Nous étions, une fois de plus, sur le point de renoncer, d'autant que le vent qui soufflait sur nos habits mouillés de sueur commençait à nous procurer une désagréable sensation d'inconfort. A croire que même les éléments étaient contre nous! Nous étions alors tous trois distants d'une vingtaine de mètres, à hauteur des deux-tiers de la pente et quasiment en vis-à-vis du trou de l'Aigle, lorsque j'entendis retentir la voie de Bernard. Dans un premier temps n'osant y croire, j'imaginais qu'il venait de se faire une entorse à une cheville. Mais, force fut de constater qu'il venait de découvrir l'entrée. Une fois de plus le but était atteint. Alors que nous descendions vers lui qui se tenait face à la cavité qui s'ouvrait devant nous, je ne pus m'empêcher de le congratuler, tant sa découverte venait de me libérer d'un poids.

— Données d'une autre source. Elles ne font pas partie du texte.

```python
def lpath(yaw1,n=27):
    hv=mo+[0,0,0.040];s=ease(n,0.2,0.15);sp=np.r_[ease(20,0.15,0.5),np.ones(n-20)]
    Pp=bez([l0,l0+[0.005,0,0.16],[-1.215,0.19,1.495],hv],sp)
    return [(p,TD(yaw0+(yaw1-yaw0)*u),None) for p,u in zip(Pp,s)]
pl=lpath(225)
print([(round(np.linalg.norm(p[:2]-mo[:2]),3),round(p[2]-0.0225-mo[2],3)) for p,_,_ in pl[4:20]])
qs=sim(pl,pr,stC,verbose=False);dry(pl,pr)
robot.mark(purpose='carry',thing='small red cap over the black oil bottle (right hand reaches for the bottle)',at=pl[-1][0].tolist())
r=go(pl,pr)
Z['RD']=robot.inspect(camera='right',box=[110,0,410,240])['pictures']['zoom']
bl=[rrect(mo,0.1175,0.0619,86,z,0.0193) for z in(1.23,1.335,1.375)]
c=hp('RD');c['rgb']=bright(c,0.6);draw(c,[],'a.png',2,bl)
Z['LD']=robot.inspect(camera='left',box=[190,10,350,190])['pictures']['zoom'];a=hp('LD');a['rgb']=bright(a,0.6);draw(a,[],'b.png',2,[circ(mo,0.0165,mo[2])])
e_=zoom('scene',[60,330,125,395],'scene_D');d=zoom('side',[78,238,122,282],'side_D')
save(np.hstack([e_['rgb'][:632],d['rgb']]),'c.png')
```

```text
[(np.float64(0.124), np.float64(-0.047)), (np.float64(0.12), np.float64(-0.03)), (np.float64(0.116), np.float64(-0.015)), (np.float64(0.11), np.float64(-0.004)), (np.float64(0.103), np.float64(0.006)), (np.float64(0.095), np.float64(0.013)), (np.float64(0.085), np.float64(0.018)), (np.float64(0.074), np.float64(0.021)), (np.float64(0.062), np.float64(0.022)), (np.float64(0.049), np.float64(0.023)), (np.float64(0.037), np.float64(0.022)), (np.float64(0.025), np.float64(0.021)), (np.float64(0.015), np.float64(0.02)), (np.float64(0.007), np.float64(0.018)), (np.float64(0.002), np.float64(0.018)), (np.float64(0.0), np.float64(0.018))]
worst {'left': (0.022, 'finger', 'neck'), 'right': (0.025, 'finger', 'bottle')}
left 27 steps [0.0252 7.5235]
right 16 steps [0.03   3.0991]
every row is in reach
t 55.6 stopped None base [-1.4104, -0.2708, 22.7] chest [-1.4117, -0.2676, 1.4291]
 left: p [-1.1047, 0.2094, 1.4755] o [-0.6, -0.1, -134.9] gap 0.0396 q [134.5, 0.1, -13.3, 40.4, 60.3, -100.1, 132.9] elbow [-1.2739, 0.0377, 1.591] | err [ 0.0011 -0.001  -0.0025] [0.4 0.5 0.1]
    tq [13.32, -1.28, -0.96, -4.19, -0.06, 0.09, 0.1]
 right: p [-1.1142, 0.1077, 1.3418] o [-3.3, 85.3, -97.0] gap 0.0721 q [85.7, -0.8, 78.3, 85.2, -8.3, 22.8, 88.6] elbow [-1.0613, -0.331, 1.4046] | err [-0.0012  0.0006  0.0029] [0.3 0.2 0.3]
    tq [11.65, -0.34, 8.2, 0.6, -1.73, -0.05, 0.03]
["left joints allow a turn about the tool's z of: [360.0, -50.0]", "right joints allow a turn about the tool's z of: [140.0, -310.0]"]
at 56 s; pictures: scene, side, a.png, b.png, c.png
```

Première salleUn rapide coup d'œil vers l'intérieur laissa apparaitre une première salle dont l'accès ne présentait aucune difficulté particulière, si ce n'est qu'il convient de faire preuve d'un minimum de souplesse pour se faufiler par l'orifice situé sur la paroi pentue, comme le montre l'image ci-dessus.

Pas plus tôt à l'intérieur, nous nous retrouvons dans un monde silencieux, le vent qui fouettait nos visages n'est même plus audible et la température nous parait d'une douceur inhabituelle.

La première salle, vue depuis l'intérieur, laisse clairement apparaitre les restes d'un bloc massif qui s'est décroché de la voute. Quelques concrétions en forme de choux fleurs rappellent le travail de dissolution de la roche par les eaux. Et des colorations rousses ou vertes, dans les zones faiblement éclairées par la lumière du jour attestent de la présence d'une végétation microscopique caractéristique de ces milieux.

accès à la seconde salleJe note même la présence de quelques chauves-souris que notre présence ne semble pas importuner outre mesure.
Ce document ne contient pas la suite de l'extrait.